The disqualifying feature is that trusted third parties are not even crypto-economic security mechanisms – they are attack vectors. Spreading key shares among double the number of parties does make an attack more cumbersome but not doubly so, and its effect is a far cry from that of doubling the security level. Moreover, the authorities have to stay in sync with $n-1$ other authorities, so in practice the breadth to which key shares can be spread is limited. Lastly, spreading key shares among trusted third parties obfuscates the fact that trusted custodians are still needed. History is replete with violations of that trust, and Bitcoin was supposed to deliver us from them.

Conclusion

Embedded in the heuristic of Bitcoin's immune system, which classifies all altcoins as scams, is the implicit allegation that founders and proponents of altcoins seek to enrich themselves at the expense of Bitcoiners. In this narrative, Bitcoin brought about the first fair distribution of money and any attempt to emulate or redefine this distribution is undermining it and thus unfair. Builders of alternative currencies are particularly guilty because they could have elected instead to build on top of Bitcoin and reinforce the fair distribution rather than undermine it. This allegation is particularly easy to direct towards founders of cryptocurrencies devoid of technological merit. (Are there really 10 000 technological innovations necessitating whole new blockchains, or are some of them just money grabs?)

In the case of Neptune, this allegation is irreconcilable with an important piece of countervailing evidence: the size of the premine is 1.98% of the asymptotical limit of the token supply. This premine is barely enough to fund the development of the project, let alone enrich its founders. (To anyone contesting this claim: we challenge you to fundraise for a new cryptocurrency with double the premine.)
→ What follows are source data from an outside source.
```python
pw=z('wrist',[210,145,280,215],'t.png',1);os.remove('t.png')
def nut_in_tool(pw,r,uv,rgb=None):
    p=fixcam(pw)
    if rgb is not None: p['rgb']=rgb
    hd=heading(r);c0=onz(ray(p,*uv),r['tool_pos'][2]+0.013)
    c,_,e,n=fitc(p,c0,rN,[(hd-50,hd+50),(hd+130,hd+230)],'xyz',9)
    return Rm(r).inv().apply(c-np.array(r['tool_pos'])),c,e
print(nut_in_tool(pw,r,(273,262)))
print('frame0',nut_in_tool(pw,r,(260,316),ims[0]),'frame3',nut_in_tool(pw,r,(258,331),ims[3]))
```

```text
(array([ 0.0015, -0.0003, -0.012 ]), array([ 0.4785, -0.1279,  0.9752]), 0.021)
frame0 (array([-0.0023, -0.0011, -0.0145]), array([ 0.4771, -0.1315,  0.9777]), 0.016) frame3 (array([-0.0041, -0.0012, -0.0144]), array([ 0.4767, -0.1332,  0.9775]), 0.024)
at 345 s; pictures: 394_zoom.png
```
In general we applaud founders who become rich as a result of their project's success, but we also make an exception specifically for money. Credible neutrality is an essential quality of good money, and so it has to be a precondition for success. A lopsided distribution, whether favoring founders or early investors, undermines that credible neutrality.

The reason why we are not building on top of Bitcoin is purely technical: Bitcoin does not currently support the features we need. In the future maybe, but we cannot afford to stake the success of our project on convincing a critical mass of skeptical Bitcoiners.

The narrative of the first and only fair distribution of money is just that – a story. And it could have been more enthralling if Bitcoin's limitations in practice did not drive beneficial technologies elsewhere. The true story is the tragedy of Bitcoin's first-mover disadvantage: a flurry of science and technology was developed in the wake of its success with the hope to improve it, but that success has made it too ossified to benefit from those improvements.

Acknowledgements: Special thanks for Louis Guthmann for fruitful discussions and suggesting the Bitcoin-staked Harberger tax mechanism.

Neptune citadel
Fig.1: The Neptune citadel will not be built on top of the Bitcoin citadel. Image courtesy if Midjourney.
1

In fact, BitVM shows something strictly stronger: Bitcoin, in its present state already, can decide undecidable functions. After all, there is a lookup table that maps algorithms to the Boolean value that indicates whether or not they halt. This lookup table has a Boolean circuit, and can thus be encoded into a BitVM contract. The disqualifier in practice is that we have no means to distinguish Boolean circuits that compute this function from Boolean circuits that do not.